Amateur and junior athletes, believe it or not, deal with their fair share of stressors en route to professional careers. As Dr. Joshua Pitts describes in his article linked above: “Many of these players may have participated in high school state championship games, college bowl games, and NFL regular season games where their teams had a lot at stake.”
The logic of postseason experience gets murkier when you ask yourself why a basketball player dragged through the whimsey of March Madness would suddenly fold in a best-of-seven playoff series. Athletes can become inoculated to stressful scenarios, but maybe, just maybe, that inoculation carries over to professional play.
That’s my story right now, but it’s not perfect. Pitts’ study showed, for example, that quarterbacks playing their first seasons for new teams were 12-15% less likely to beat their opponents. The basketball paper linked above showed that playoff experienced coaches also fared a little better. And where EMT seems to explain the execution of isolated skilled tasks, like putting and shooting foul throws, it’s a lot less clear whether it would carry over to entire games and series.

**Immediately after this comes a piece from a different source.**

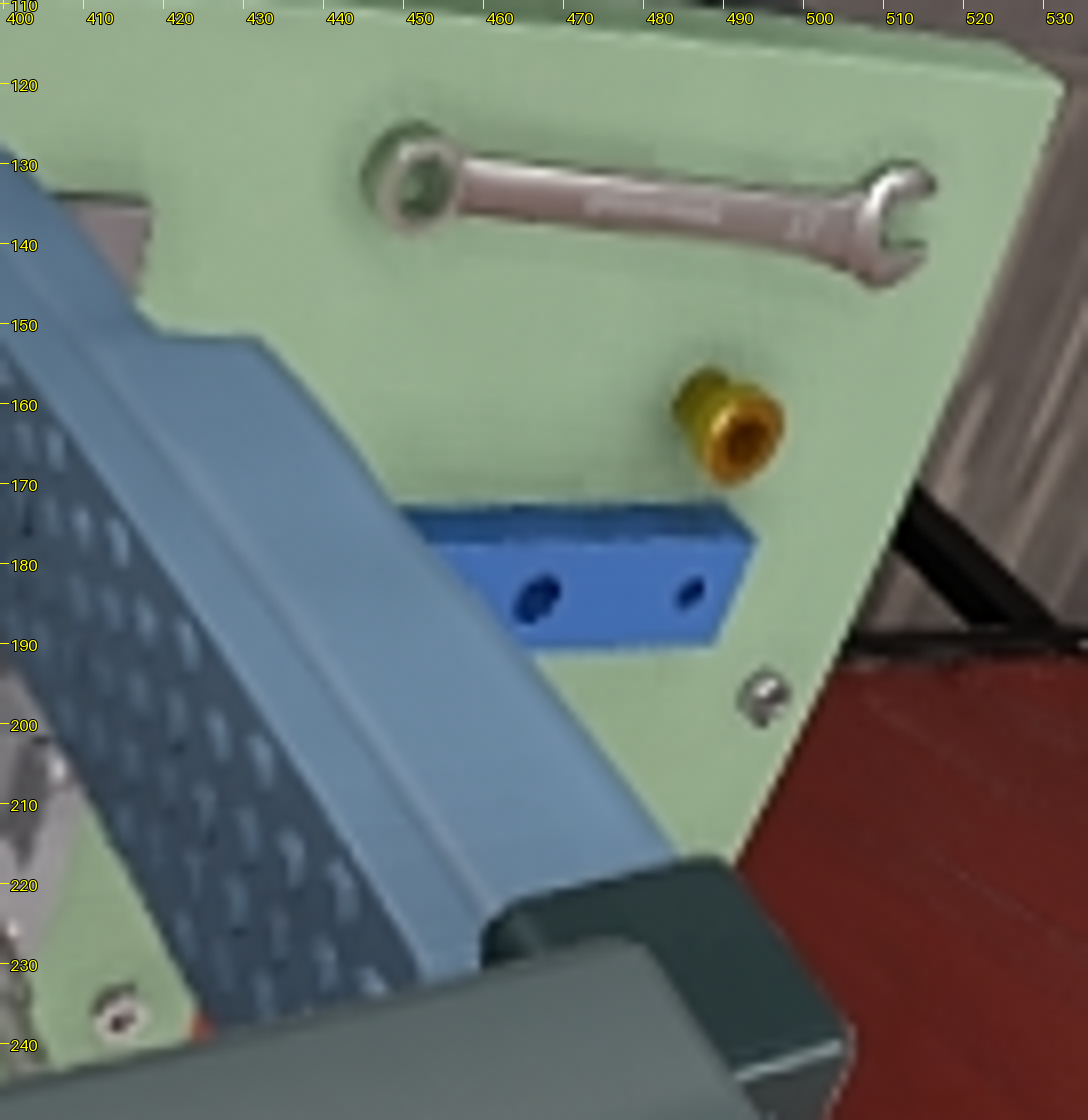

"It's easy to look at [experience] in those contexts," Pifer said. "But when you get into the whole measure of basketball game performance, there's a lot of other things that go into winning and losing besides, you know, a free throw.”
The most persistent barrier to good data, though, might be our inability to control for team quality. Good teams will, of course, generally advance more often every postseason. Good teams, by virtue of being good, will often end up with a lot of playoff experience.
“There’s no perfect control for talent differences,” Dr. Pitts said. “You just do the best you can do.”
And so, in cowardly fashion, I’m going to be a little patient. It can be shockingly hard to vanquish your least favorite cliches - it can be shockingly hard to handwave the most trivial pet peeves. I wanted a neat little story to tell myself about how the Leafs could’ve turned out different if they were only a little different.
And maybe I’ll get a definitive one! I’ll just have to wait a little longer.